There’s the eel-frond trigger. Zoom. Hit it hard. The quarrels move slow. Too slow. Push to surface. Is there a surface?
She popped up, gasped, bad hurt in lungs. Dammit.
Six pants and she was okay.
Thrashing below...eel and evil. But she’d put her money on the great Dark one, if she didn’t go down and try to finish him off. Head toward the Water Palace—and what and who would she find there? The King and Queen she’d already met?
Fight!
Down she went again, sifting water/air through her teeth in an effort to avoid the lung pain. Yep, the eel had wrapped itself around the Dark one. Twice. Still looked like it was losing, with big chunks of it ripped off.

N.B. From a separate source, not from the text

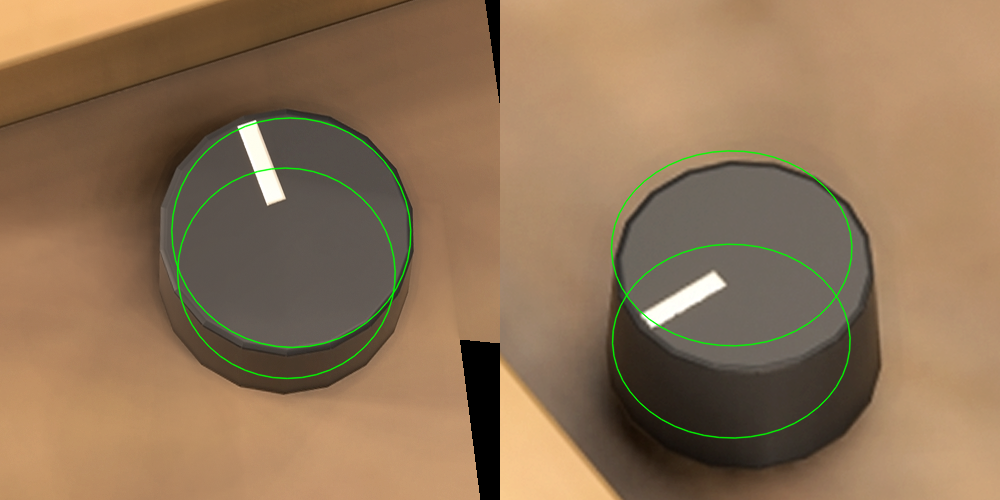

OTOH, Dark one didn’t appear so hot. Kiri shot. Again and again and emptied her quiver-bag. Long tear in a wing. Coupla bolts in the head. Slowed it down a little.
The eel thrashed and died. Time to get outta here!
Blood, guts, ichor,
stuff
saturated the water. She turned and swam as fast as she could. Not as fast as zip run and it had nearly caught her when she used that. God. God. God.
Glance back.
Huge
ball of hard water crackling with black energy heading toward her. Cliff face ahead, surface!
She looked down, clenching her speargun tight. The Dark one was slower. One wing was gone. Didn’t heal like the one she and Lathyr had fought in Water Realm before. Good.
Her gun weighted with another spear. She’d been all out. Magic.
Can’t question. Pause. Sight. Shoot the thing in the eye.
A roar that banged her against the cliff. Huge pain. Grit teeth, raise the speargun, fire in the hellish open mouth!
This scream higher than she could hear, only feel the shock. More tears gushed from her eyes in pain.
Then the Dark one simply vanished.
And so did she.
* * *
She came back to the room with a thunk that had her knees crumpling her to the floor, only able to huff, “Uh, uh, uh.” And with a serious case of the shudders. She still
hurt.
What was all that about?
Too darn real.
She pulled off her visor and tossed it onto the counter. Then she peeled off her gloves—glad to have had them and the spells they projected, but wonderful to get rid of them. They stuck to her hands and turned inside out. Blinking, she saw that what she’d thought would be filaments were no more than lines. Huh. They’d left marks on her skin like henna.